Partículas Atrizes

Senhoras e senhores, muito prazer, me chamo _____, porém popularmente me apresento pelo apelido de Ariel. Eu, caros leitores, sou uma partícula atriz. Não tenho nome, forma, gênero, número, grau, sentido, desejo ou ilusões. E meu personagem principal, meu pequeno protagonista, atende pelo nome de Eric, com toda sua forma material, seu gênero fluído, seu número Um, seu grau superlativo que beira o hiperbólico, seus sonhos mais diversos de altruístas a egoístas, seus desejos mundanos e transcendentes e sua ilusão de ser o centro de si mesmo.

Não entendam errado, pessoas da audiência. Não se trata de uma dupla personalidade. Eu sempre fui o Eric, e o Eric sempre soube ser um personagem meu. Se trata de um papel. No imenso palco cósmico que compõe a realidade, meu papel principal é Eric. Algumas vezes sou conselheiro, outras artista, outras amigo, amante, homem, mulher, padrinho, vizinho, colega, enfim. São muitos Erics, sutilmente diferentes, que compõe um grande personagem chamado “Ego”. Até para mim mesmo cumpro um leve papel de tradutor, de trazer as abstrações extremas de nossa psique para o mundo concreto das palavras.

O que me espanta é a raridade deste fenômeno em particular. Não afirmando ser o único ator, todos os humanos são atores de seus próprios personagens. Me espanta quantos se perderam no papel, esqueceram que são os atores para viver mais fielmente seus personagens. Enquanto dia a dia a própria palavra Ariel se parece mais desconexa de mim mesmo, visto que partículas atrizes nem nomes deveram ter, vejo pessoas se apegando ao dinheiro, à fama, ao status, à idade mundana. Nomes são os últimos a irem, mas mesmo a eles as pessoas se apegam. Como quando digo “Eric sem K, apenas com C”, vejo Isabellas corrigindo o segundo L, Thiagos se apegarem ao seu H, Juniors confusos se são a si mesmos ou um reflexo dos pais. Quantos, dos bilhões que somos, se lembram que seu papel é apenas isso, um papel?

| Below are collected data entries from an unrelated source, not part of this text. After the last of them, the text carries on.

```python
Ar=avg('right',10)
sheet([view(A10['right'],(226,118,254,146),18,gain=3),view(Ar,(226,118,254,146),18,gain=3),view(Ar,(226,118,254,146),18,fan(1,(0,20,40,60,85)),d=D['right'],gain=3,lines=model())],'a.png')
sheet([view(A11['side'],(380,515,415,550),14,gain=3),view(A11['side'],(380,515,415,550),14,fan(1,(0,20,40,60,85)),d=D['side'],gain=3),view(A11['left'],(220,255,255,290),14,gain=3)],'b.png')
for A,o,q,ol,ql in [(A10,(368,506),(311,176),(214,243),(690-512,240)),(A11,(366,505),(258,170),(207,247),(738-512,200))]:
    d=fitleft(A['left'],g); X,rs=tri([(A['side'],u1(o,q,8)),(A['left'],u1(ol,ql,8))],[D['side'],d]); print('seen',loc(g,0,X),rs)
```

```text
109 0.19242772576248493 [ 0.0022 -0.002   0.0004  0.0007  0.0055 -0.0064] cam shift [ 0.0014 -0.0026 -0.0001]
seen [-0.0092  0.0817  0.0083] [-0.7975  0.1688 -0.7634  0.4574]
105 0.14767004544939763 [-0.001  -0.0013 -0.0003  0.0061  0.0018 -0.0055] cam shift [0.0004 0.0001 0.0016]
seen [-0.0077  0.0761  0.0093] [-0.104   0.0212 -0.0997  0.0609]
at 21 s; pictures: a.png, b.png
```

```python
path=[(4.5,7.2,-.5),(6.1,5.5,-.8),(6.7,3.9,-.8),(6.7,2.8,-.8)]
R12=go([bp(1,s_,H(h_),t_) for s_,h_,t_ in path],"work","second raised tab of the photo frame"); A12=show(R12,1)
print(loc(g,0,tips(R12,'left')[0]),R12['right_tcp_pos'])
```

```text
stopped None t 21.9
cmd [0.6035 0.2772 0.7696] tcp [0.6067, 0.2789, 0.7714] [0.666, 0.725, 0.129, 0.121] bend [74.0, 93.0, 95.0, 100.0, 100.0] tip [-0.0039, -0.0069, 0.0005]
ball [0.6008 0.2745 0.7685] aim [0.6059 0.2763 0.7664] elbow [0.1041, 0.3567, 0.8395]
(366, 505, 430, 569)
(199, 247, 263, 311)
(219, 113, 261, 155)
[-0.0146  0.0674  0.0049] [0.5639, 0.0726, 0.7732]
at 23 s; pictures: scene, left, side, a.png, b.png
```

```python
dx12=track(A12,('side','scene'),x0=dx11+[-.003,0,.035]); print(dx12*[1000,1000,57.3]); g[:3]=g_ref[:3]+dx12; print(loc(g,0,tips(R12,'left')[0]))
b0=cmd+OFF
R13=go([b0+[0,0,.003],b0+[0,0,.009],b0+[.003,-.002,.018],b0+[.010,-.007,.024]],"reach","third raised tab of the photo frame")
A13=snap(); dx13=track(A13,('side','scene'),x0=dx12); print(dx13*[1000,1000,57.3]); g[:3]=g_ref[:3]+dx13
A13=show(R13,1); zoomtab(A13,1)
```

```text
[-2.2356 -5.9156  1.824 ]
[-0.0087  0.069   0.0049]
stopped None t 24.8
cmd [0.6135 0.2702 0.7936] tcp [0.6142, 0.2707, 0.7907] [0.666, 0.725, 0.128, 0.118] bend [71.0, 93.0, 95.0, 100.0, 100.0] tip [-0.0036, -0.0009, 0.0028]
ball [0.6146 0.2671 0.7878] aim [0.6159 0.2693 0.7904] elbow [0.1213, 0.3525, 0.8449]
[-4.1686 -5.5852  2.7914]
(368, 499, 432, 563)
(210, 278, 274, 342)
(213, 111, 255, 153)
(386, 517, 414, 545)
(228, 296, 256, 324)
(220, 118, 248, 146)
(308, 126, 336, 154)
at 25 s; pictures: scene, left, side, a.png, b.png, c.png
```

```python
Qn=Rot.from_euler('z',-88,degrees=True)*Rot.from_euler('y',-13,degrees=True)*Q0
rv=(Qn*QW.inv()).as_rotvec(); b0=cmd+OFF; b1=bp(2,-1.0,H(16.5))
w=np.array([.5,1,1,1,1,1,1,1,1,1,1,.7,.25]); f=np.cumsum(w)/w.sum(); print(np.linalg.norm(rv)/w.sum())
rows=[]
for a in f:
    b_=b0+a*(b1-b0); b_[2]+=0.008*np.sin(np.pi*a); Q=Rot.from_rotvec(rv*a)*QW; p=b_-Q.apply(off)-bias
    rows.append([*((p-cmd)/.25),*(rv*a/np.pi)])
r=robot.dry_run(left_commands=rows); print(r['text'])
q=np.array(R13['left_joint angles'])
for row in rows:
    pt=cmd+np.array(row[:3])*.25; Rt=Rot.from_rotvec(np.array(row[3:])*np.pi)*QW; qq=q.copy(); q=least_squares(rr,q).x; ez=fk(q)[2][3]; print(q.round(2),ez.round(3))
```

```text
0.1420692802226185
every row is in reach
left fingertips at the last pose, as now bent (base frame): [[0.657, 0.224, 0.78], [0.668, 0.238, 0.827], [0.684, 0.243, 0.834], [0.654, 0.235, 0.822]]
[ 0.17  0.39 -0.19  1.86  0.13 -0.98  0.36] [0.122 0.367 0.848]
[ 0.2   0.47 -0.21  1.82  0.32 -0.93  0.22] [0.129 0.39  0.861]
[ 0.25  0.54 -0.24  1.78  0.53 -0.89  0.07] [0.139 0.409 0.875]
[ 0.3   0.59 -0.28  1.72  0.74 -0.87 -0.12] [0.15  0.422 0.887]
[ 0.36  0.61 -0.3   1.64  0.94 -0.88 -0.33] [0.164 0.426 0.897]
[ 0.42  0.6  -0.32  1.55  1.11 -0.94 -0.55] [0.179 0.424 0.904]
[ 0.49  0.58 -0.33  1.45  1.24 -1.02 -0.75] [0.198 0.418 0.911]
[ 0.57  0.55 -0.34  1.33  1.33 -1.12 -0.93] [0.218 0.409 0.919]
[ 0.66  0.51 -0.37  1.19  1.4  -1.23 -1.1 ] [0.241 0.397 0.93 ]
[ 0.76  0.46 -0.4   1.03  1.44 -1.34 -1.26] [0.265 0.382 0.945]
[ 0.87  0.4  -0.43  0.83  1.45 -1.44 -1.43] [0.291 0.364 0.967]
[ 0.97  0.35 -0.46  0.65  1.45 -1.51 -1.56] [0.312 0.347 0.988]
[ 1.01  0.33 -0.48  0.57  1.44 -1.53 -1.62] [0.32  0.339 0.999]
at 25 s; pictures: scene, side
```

O problema dos papéis é quando são levados a sério. Se tornam extremos. Sentimentos de orgulho por não ter a cena mais adequada, ou o tempo de palco julgado correto, revoltas com o cenário e a direção por não darem a devida importância a seus personagens. Recusa a ler o roteiro, a entrar no fluxo, em busca de uma individualidade fria e ilusória.

Somos humanos, irmãs e irmãos. Somos pessoas. Comemos, bebemos, dormimos, sonhamos, lutamos, vivemos uma ampla ou breve vida e morremos. Nada mais. Cada termo, cada caixa, cada medo, cada trauma, cada língua, cada palavra foi nos inserida brutalmente, diretamente na caixa encefálica. Expectativas, frustrações, dores, temores, tudo isso é parte de nossos personagens, não de nossa raiz de atriz. Ver nossos companheiros chorarem, se arrependerem, perderem a vida, nos deveria tocar profundamente, ao ver outras partículas perdidas em seus papeis. Mas nossos personagens, alguns até em sua jornada vilanesca, ignoram o sofrimento de seus atores e se focam no que seus personagens diriam, fariam.

Saiamos por alguns instantes do palco da realidade. Retornemos à coxia ou até ao camarim, trabalhemos a nós mesmos como atores e personas. Reformemos nossas mascaras em prol do cosmos como um todo, não de nosso personagem nesta peça. Não há protagonistas, nem vencedores, nem finais. Lembremo-nos mais que somos atores, e apenas atores. Assim, sem medo, podemos assumir nossos personagens com responsabilidade, improvisar em harmonia, cantar melodias autorais, enfrentar perigos com coragem e chorar lagrimas verdadeiras.

Sejamos o elenco perfeito para o teatro das partículas.